But like Mark Twain, it seems that reports of Wicked Grounds' demise have been exaggerated. Just as everyone had begun to come to terms with Wicked Grounds being dead and buried, the word went out in January that it was reopening.
Almost exactly one month after the café reopened, I found myself once again sitting across from owner Ryan Galiotto at a table in the middle of Wicked Grounds. When I interviewed him in October, his voice trembled with with grief and exhaustion. After working a busy four-hour shift, the exhaustion was still there, but braced by a sense of satisfaction and relief.
"It's like I've used two of my nine lives on this place," he said. "I'm so grateful for the doors being open again."
Except for a few missing couches, the place looks just the same as it did before the October closing. The most obvious change is there are no morning hours: The café now opens at 3 pj.m. on weekdays instead of 10 a.m. That's easy to understand; Wicked Grounds never had any real lunch crowd. Before, until early afternoon, it would be practically uninhabited except perhaps for the occasional writer who needed a place to use a laptop while researching bondage sites and porn films.More substantial changes have taken place behind the scenes, though. The reopening of Wicked Grounds is thanks primarily to a small group of investors, most of whom are active members of the Bay Area alt-sex community. The new backers have strengthened Wicked Grounds' financial position. When the doors closed last year, the café was in Chapter 7 bankruptcy, which requires liquidation of a business's assets to pay its debtors.
"The group of investors were able to put together enough of a fund to buy the assets of the business back from the bankruptcy court," Ryan says. "So the bankruptcy has been discharged, but this group of assets has been bought for more than what they could have done to liquidate it."
That's a pretty huge change of fortunes; even before the closure, the financial struggles of Wicked Grounds were well known.
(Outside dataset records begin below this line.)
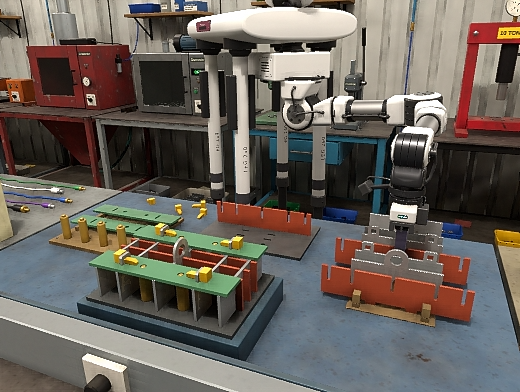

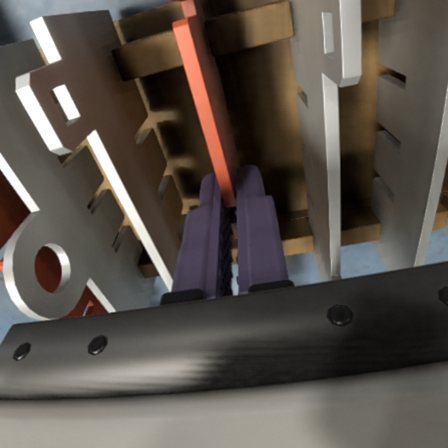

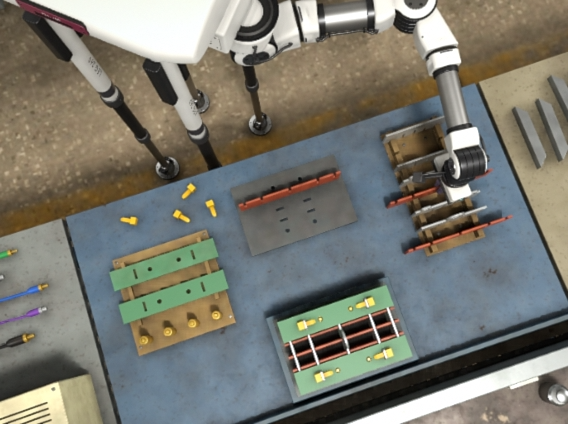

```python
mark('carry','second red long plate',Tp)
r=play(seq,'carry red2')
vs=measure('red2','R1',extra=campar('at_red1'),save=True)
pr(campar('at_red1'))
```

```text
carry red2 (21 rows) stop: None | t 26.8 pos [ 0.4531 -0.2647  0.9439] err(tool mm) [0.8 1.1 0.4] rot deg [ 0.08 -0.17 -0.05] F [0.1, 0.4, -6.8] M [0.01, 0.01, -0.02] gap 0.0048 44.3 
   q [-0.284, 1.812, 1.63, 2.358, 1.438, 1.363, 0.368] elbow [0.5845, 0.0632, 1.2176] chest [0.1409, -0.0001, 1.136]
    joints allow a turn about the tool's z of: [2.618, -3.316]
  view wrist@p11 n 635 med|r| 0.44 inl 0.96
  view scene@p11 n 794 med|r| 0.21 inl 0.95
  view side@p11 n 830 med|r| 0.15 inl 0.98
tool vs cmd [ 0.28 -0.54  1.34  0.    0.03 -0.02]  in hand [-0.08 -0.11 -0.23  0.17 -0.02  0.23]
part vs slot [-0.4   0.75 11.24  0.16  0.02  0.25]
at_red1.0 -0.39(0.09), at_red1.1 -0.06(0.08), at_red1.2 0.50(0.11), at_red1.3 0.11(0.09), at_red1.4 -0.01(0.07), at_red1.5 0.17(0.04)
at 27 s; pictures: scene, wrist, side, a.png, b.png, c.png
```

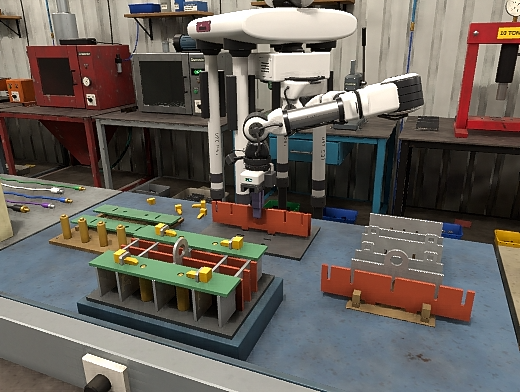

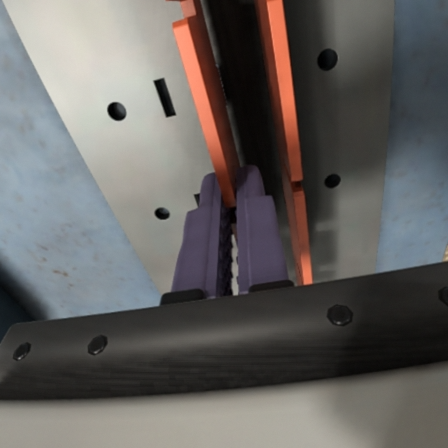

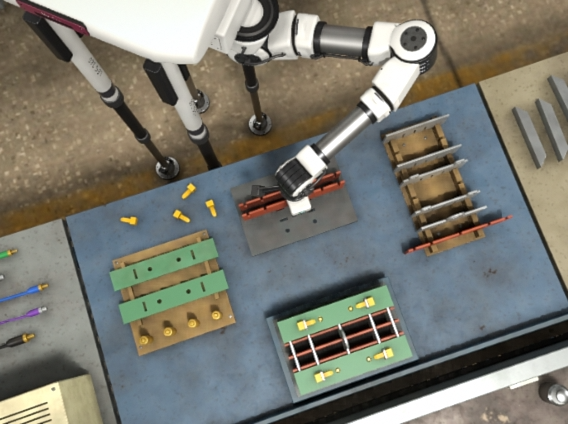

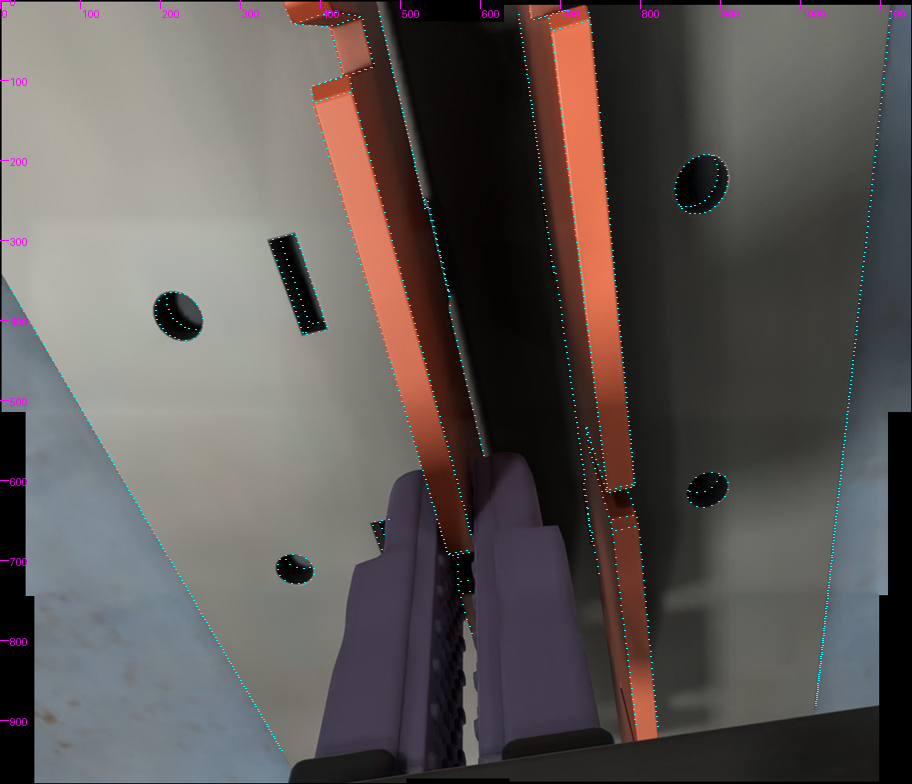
Even in the months when it came out in the black, existing debt was a constant threat to the café's existence.
"There was always some stuff that we were trying to catch up on," Ryan says. "The bankruptcy has saved us from that. Right now, we're starting fresh, and we're good to go."
Being saved by bankruptcy might seem strange, especially in the current economic climate, but the past month seems to give Ryan good reason for optimism: "One of the important things is, we've been fairly busy. ... First month in, and our bills are
paid."
That optimism is hard-won, though. If closing the doors of Wicked Grounds was grueling, getting them back open was almost as traumatizing.
"The reopening process was one of the worst times of my life," Ryan says. "I went from having lost all hope to having hope again. ... And then that process dragged on for a month. We should have been able to be open by the middle of December instead of the middle of January. ... It was a month of legal back and forth and this signature here, and people holding out. It got to the point where we were here, the place was clean, and we were ready to go, and waiting for one signature and we had to step back. ... I am still amazed that I got through it."
While we were talking, two men came in the door, wheeling a palette. A third man was strapped to the palette in a prone position, wearing a hood and locked in a form-fitting metal cage. Anywhere else, the scene might have received resentful glares or inspired people to
study their coffee uncomfortably. Here, the clientele greeted them with big grins and compliments. Yes, Wicked Grounds is definitely back.
San Francisco is known as someplace that's open to queers, perverts, and freaks, but that reputation is fast becoming overrated. As I noted in my article about the closing, San Francisco's number of spaces for alternative sexualities is shrinking: Last year, we lost legendary leather bar the Eagle; Stormy Leather is no more; the Lyon-Martin clinic only barely managed to cling to existence; Femina Potens is operating without a permanent gallery space; and now the Citadel is also homeless, having lost its lease and having to give up the new space the owners had found because of zoning restrictions.
After all that, I still hold my breath a little when I go into Wicked Grounds, afraid that the whole thing will just blow away. But for now, it feels damn good to have held on to one place that queers and perverts can call their own.